And then there were six.
On Monday, Maryland became the sixth state in the U.S. (that we're aware of thus far) to send cease-and-desist letters to federally regulated "prediction markets" offering de facto sports wagering via event contracts.
Key insights
- Officials in Maryland, Ohio, Illinois, New Jersey, Nevada, and Montana have sent cease-and-desist letters in connection with federally regulated sports event contracts.
- Those contracts are a growing form of competition for state-regulated sportsbooks.
The letters were sent by the Maryland Lottery and Gaming Control Commission to Kalshi, Robinhood, and Crypto.com, all of which have received similar correspondence from other state regulators.

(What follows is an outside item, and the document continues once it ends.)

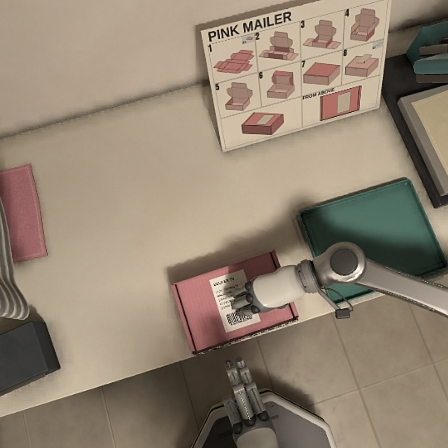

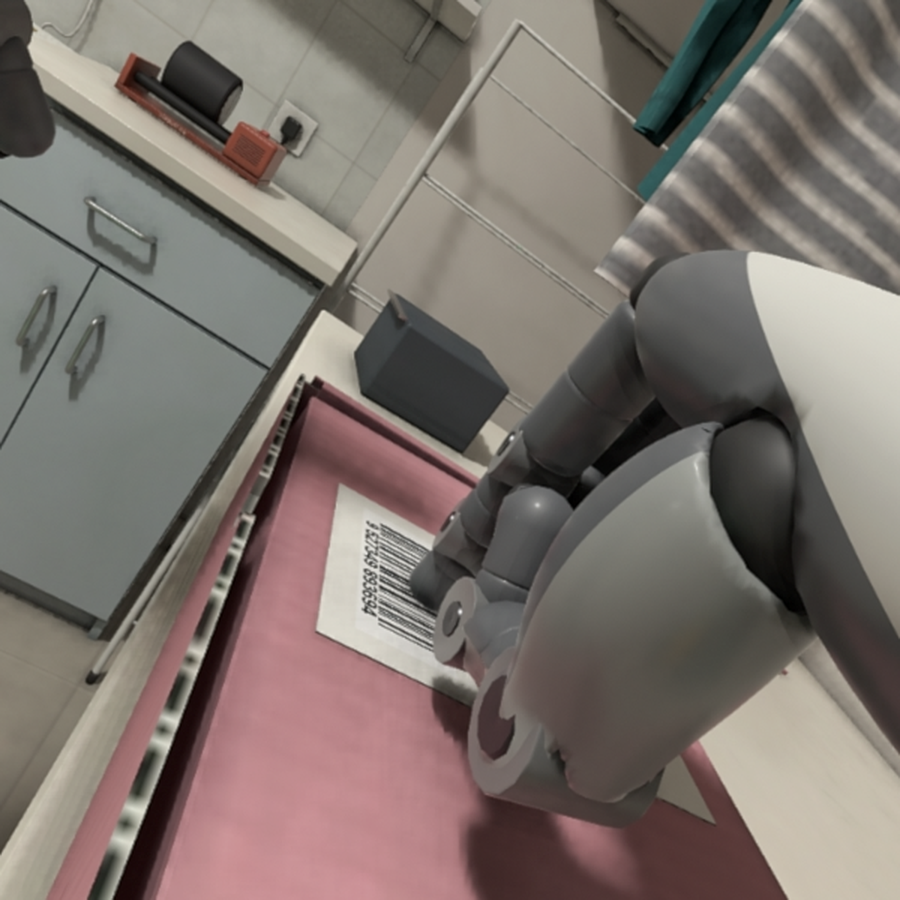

"Kalshi is operating in Maryland and is offering and conducting what is, in fact, wagering on sporting events," Maryland Lottery and Gaming Control agency director John Martin wrote in one of the letters. "However, Kalshi does not hold a sports wagering license issued by the Commission, its wagers have not been approved by the Commission, and it is not otherwise authorized under Maryland law to offer wagers on sporting events."
For these reasons, Martin added, Kalshi and the others are being directed by the commission to "immediately cease and desist these legal offerings" in the state. The prediction markets have 15 days to notify the regulator that they are complying.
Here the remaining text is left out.